If he needs a million acres to make him feel rich, seems to me he needs it 'cause he feels awful poor inside hisself, and if he's poor in hisself, there ain't no million acres gonna make him feel rich, an' maybe he's disappointed that nothin' he can do 'll make him feel rich. - John Steinbeck, The Grapes of Wrath

Tuesday, October 6, 2015

At Some Point in Here I Review Kings in Disguise

We recently celebrated Labor Day again. Seems like we do this every year. These days it's celebrated kind of as a last hurrah of summer. My family and I threw a football around the park and I played a round of disc golf by myself because I don't have friends.

The park was full of revelers whose favorite past-time was, as far as I could tell, plopping a blanket down right in the middle of someone else's activity and then complaining about it. Also barbecuing.

It's not really uncommon in American culture to forget the reason behind a holiday. I mean, people celebrate Christmas without acknowledging its true meaning: the pagan worship of nature gods by bringing living trees into our homes and hanging baubles from them.
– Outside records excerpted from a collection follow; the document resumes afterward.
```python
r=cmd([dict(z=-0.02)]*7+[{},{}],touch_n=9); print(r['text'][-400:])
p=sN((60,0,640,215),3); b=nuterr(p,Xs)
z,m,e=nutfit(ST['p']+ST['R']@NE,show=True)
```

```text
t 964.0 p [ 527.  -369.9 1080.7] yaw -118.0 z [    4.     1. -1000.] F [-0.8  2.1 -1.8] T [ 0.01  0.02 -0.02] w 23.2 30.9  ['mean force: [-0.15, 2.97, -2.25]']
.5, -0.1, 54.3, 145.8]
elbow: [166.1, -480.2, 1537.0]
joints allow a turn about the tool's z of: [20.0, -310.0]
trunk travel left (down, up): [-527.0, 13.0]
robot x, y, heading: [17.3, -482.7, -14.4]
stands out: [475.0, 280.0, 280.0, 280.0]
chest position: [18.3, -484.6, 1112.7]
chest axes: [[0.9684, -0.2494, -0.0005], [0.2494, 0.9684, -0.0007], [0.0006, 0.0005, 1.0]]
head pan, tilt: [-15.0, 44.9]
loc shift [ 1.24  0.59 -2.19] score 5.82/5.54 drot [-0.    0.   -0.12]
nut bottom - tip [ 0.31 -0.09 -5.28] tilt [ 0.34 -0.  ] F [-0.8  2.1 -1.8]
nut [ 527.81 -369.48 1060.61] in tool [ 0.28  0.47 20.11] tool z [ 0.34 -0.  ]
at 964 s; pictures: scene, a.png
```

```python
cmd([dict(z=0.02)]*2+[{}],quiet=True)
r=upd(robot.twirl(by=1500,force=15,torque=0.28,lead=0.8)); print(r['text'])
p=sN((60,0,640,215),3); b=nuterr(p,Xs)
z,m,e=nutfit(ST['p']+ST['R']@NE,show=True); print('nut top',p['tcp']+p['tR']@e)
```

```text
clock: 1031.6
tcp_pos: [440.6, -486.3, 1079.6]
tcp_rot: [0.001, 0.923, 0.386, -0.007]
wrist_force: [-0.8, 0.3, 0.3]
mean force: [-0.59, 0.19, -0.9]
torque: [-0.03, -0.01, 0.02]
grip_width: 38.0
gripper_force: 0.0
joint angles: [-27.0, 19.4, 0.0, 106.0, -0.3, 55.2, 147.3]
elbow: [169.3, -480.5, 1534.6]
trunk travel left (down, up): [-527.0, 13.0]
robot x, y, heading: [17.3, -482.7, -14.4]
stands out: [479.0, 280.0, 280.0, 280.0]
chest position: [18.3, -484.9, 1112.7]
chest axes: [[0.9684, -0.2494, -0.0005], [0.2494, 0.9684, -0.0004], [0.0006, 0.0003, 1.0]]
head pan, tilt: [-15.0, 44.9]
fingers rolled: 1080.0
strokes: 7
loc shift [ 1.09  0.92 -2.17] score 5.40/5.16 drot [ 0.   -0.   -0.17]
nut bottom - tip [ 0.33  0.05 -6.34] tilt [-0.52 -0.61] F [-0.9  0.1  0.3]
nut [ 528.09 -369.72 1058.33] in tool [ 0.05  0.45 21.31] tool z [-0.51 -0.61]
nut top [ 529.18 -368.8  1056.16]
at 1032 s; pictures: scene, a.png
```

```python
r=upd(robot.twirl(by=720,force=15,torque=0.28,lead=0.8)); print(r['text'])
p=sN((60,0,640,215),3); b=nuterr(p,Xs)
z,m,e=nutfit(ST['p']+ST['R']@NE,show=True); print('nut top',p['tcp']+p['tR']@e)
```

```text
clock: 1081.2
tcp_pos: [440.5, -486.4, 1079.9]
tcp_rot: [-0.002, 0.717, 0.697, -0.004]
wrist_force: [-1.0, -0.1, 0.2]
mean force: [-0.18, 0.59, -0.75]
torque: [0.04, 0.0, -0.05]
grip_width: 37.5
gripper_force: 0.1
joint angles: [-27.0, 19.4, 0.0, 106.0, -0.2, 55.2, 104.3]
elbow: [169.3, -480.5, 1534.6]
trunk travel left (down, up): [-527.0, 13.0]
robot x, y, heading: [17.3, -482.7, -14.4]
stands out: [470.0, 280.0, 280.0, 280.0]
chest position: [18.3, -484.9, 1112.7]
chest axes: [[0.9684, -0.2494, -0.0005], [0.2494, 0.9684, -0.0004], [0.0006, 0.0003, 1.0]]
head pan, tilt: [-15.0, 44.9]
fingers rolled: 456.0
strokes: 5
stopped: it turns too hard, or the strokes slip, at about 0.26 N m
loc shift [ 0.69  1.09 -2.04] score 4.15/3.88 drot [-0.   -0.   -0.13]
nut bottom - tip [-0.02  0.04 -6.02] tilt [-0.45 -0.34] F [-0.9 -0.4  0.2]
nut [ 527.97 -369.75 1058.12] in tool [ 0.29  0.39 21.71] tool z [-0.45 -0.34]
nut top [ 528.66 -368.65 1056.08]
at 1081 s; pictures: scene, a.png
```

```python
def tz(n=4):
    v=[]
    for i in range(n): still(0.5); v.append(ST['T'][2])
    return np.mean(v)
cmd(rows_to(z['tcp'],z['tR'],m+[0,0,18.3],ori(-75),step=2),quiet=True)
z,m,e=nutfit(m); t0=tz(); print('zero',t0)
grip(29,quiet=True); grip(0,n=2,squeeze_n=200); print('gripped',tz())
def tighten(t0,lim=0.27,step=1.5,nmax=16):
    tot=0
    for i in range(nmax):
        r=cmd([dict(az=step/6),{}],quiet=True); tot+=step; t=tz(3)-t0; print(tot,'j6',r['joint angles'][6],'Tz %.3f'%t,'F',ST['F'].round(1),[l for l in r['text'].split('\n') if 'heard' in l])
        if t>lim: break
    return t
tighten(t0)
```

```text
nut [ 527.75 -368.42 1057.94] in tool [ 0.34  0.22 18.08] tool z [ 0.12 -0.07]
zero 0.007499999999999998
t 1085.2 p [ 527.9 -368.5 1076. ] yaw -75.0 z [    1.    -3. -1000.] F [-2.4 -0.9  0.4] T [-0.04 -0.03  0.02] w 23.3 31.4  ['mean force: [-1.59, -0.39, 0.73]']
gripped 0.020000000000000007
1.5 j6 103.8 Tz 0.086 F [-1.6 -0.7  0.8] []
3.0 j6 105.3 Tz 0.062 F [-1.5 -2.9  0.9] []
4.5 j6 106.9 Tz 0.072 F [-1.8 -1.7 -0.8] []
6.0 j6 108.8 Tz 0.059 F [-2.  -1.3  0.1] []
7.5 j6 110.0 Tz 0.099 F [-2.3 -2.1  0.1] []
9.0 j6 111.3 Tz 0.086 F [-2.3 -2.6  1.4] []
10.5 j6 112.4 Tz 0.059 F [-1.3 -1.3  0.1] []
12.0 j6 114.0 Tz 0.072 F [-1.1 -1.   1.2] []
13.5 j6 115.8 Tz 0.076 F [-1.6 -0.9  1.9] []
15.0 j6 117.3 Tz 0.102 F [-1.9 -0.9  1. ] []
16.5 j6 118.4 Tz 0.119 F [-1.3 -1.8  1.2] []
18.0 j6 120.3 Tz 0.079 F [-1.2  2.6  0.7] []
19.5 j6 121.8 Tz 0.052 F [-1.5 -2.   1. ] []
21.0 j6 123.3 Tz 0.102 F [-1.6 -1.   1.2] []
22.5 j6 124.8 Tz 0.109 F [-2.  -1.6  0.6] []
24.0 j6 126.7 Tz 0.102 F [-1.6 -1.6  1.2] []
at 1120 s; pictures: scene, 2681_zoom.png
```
I swear, the next time someone wishes me a "happy holiday" I'm going to shove mistletoe into their mouths and scream at them. "Don't you know that mistletoe aided Loki in his killing of Balder in the Norse Mythology! Remember Sol Invictus, the pagan god whose birthday we've celebrated on this day for thousands of years. Do not forget Odin, the All-Father, also known as Sinterklaas, or his black-faced minions will report it to his attending ravens, Huginn and Muninn. The results will not be pleasant I can tell you." Then I'll pay for my goods with my phone like they do in TV commercials.
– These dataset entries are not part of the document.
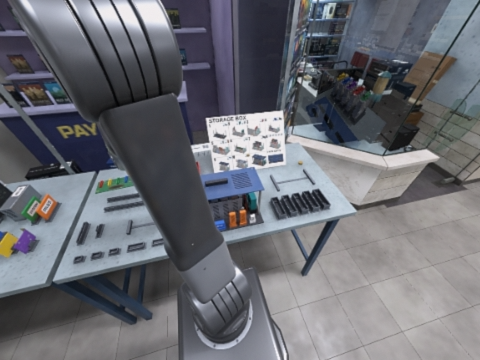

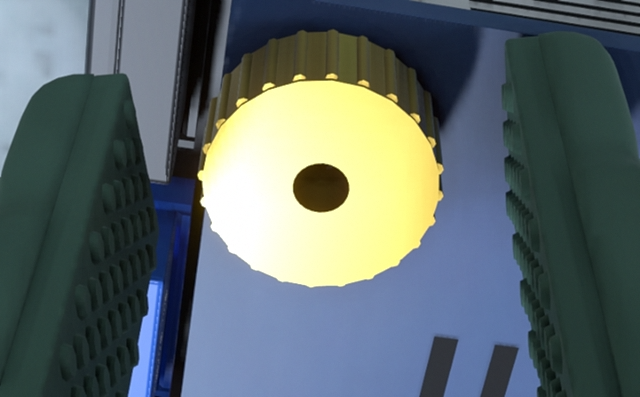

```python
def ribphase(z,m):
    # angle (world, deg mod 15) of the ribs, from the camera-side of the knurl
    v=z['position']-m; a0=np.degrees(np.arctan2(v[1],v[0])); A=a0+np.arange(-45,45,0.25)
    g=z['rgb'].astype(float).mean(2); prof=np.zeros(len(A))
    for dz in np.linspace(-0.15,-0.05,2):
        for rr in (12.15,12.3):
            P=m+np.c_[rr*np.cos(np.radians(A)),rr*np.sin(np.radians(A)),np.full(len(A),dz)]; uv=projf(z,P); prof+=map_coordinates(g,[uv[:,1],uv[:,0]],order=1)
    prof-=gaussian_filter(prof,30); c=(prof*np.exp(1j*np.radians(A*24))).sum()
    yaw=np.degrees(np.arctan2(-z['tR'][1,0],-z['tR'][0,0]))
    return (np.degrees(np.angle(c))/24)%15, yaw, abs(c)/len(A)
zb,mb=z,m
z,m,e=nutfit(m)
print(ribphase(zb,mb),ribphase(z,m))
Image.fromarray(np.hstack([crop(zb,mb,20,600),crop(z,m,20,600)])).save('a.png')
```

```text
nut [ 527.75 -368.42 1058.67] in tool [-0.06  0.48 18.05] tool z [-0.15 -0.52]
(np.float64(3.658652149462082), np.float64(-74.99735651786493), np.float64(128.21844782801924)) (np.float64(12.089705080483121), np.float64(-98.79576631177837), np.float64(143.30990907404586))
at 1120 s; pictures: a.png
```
We don't forget the true meaning of Labor Day, though. On that day when George Washington and Abraham Lincoln stood back to back with their semi-automatic assault muskets and singlehandedly fended off the entirety of the Muslim nation with only their wits and several hundred bunker buster bombs. To celebrate this victory, they emptied the nation of all immigrants (housekeeping and child-raising staff excluded) and ceremoniously (and literally) wiped their presidential unmentionables with the tax code. Finally, John Adams flew in on an F-16 and with a few surgical hellfire missile shots, managed to turn the Statue of Liberty around, her back then facing the crowd of dirty freeloaders looking for a free ride on Uncle Sam's 4-wheeler.
This is why we celebrate Labor Day with lines of American flags up and down the street. F you, socialism, the flags seem to say. In places where they are not arranged to literally say that, I mean, as outlined in the Flag Code. We call these places Blue States. And that's the last we'll say about them. On that day we celebrate Freedom. And Capitalism. And certainly not government intervention of any kind (unless it's enforcement of the aforementioned Flag Code.)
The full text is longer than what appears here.